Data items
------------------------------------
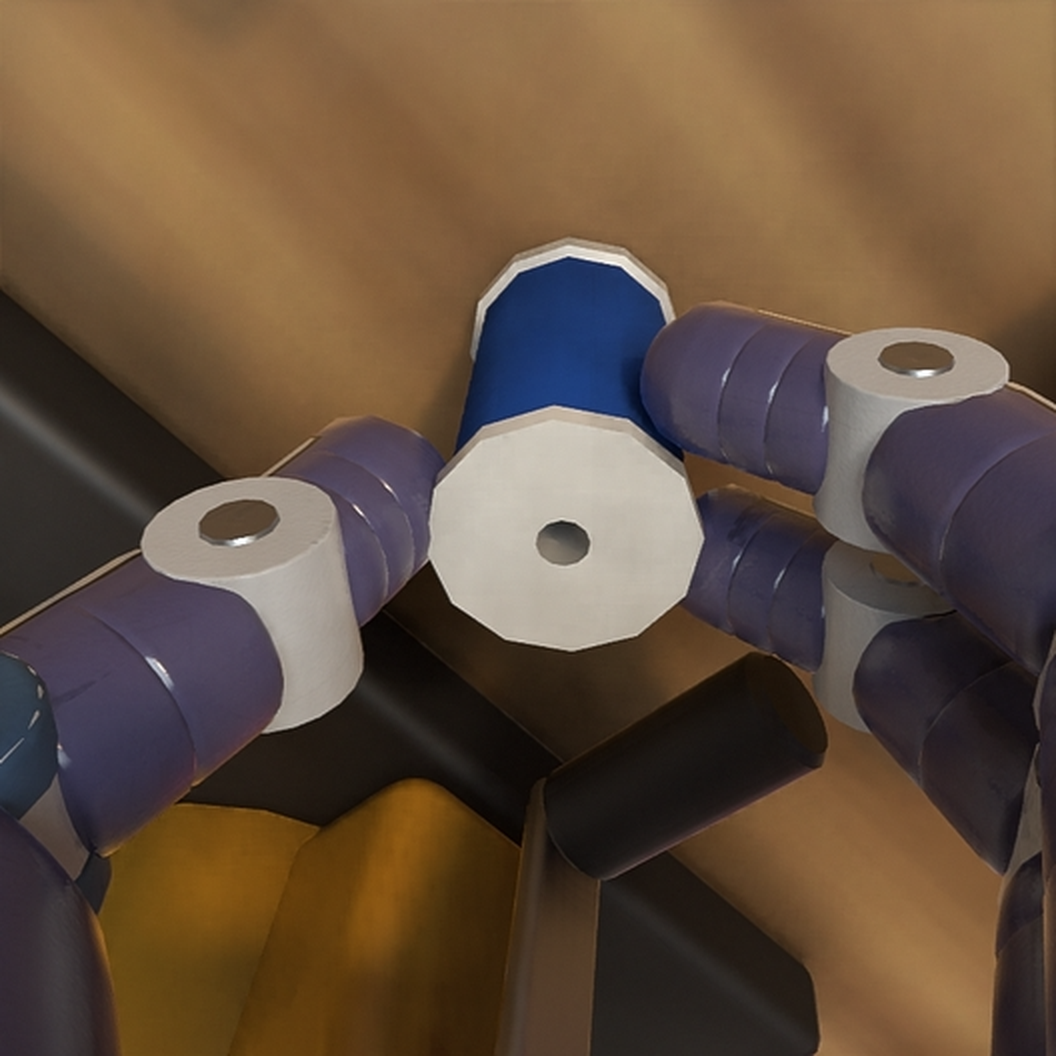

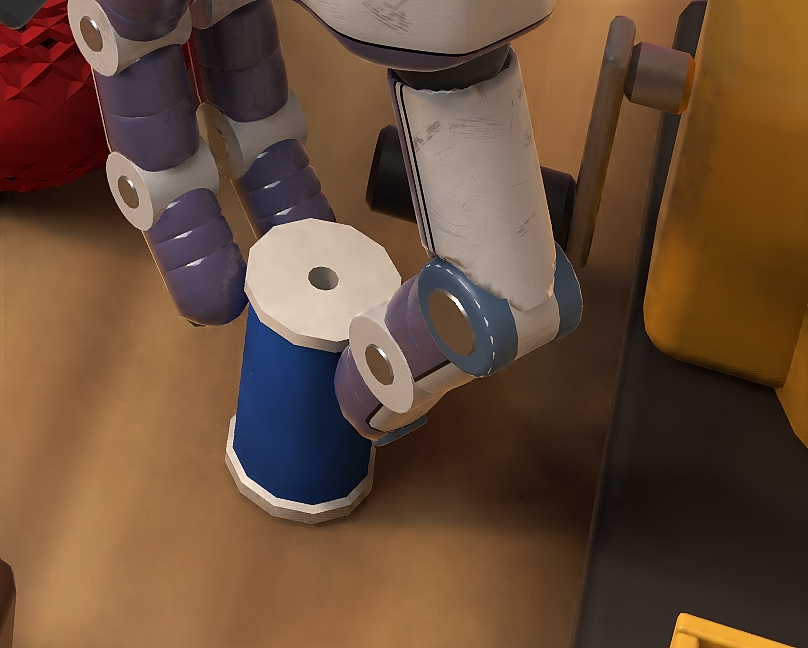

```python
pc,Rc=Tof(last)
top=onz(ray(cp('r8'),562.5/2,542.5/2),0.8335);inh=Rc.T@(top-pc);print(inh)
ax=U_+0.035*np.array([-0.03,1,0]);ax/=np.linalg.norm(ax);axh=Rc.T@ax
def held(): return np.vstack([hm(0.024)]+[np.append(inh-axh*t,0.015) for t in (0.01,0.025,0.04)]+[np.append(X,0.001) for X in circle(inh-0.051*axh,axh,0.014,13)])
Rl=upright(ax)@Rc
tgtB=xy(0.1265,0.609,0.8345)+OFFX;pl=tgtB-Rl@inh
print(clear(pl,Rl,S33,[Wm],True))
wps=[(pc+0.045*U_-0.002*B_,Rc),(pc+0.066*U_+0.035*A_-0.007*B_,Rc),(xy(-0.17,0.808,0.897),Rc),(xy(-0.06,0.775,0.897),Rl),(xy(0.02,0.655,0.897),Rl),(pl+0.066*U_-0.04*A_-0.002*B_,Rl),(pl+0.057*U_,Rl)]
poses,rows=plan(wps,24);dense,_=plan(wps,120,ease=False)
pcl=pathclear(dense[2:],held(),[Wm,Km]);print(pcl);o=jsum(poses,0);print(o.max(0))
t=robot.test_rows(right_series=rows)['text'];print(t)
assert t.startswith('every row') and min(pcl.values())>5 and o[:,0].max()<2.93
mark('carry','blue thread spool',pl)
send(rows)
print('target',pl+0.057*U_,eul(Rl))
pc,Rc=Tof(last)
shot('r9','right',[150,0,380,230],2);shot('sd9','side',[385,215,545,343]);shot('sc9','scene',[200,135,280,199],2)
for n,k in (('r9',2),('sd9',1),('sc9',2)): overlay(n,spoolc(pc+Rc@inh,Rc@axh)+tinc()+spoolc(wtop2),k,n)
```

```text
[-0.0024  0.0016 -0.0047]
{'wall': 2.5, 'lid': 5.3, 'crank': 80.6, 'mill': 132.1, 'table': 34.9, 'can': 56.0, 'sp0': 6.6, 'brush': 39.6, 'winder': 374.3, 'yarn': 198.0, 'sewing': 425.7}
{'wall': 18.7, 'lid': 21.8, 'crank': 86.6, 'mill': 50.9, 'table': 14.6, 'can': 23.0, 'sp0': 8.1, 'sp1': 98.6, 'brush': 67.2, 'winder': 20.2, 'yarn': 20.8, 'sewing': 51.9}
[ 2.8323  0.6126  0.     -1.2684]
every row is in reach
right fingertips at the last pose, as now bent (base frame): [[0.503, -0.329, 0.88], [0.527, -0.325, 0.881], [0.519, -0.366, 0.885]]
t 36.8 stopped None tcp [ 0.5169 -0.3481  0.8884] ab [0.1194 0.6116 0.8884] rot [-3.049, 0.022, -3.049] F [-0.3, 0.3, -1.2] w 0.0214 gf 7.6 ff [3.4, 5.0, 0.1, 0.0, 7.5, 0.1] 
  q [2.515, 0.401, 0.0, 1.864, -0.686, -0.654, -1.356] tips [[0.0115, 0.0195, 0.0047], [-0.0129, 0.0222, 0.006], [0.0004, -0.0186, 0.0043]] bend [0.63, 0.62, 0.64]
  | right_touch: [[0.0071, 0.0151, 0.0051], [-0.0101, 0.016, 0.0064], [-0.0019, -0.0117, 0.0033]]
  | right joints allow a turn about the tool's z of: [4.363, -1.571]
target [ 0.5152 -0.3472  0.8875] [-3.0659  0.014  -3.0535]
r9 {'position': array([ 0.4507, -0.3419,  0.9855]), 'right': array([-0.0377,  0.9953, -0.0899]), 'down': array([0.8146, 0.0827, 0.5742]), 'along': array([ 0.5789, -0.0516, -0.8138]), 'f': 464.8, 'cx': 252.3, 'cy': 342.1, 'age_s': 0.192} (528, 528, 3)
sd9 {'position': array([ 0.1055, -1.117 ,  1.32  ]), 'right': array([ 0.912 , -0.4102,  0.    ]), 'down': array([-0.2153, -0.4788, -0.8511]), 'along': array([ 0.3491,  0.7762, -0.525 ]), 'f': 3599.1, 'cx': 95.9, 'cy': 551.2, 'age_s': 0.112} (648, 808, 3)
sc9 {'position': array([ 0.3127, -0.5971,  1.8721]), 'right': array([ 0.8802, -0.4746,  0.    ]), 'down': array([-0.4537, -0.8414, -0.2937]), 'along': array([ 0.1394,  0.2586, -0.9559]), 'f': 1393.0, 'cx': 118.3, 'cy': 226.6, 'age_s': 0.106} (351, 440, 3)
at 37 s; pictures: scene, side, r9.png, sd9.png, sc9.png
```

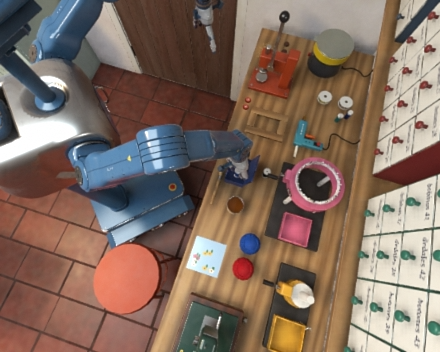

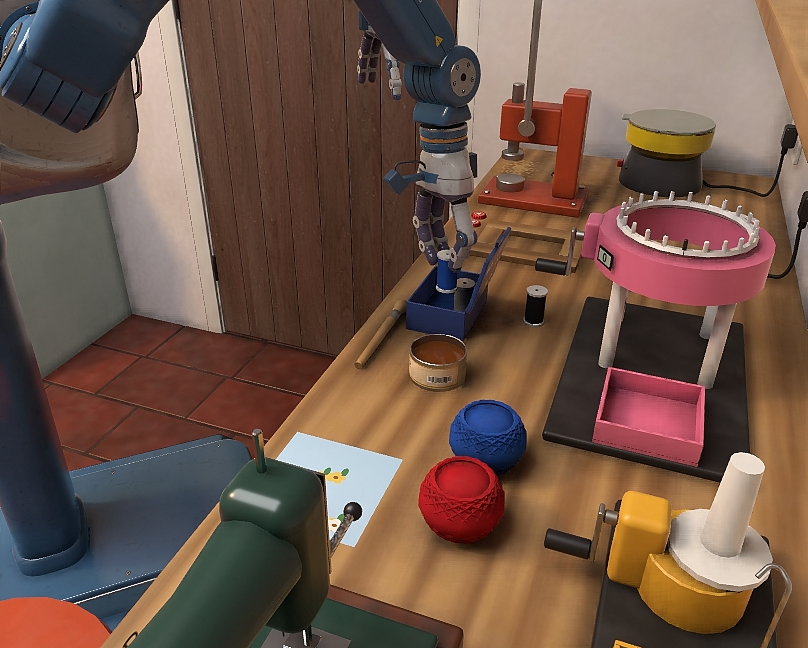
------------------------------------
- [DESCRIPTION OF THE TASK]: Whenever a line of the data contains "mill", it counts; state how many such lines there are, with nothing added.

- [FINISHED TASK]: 2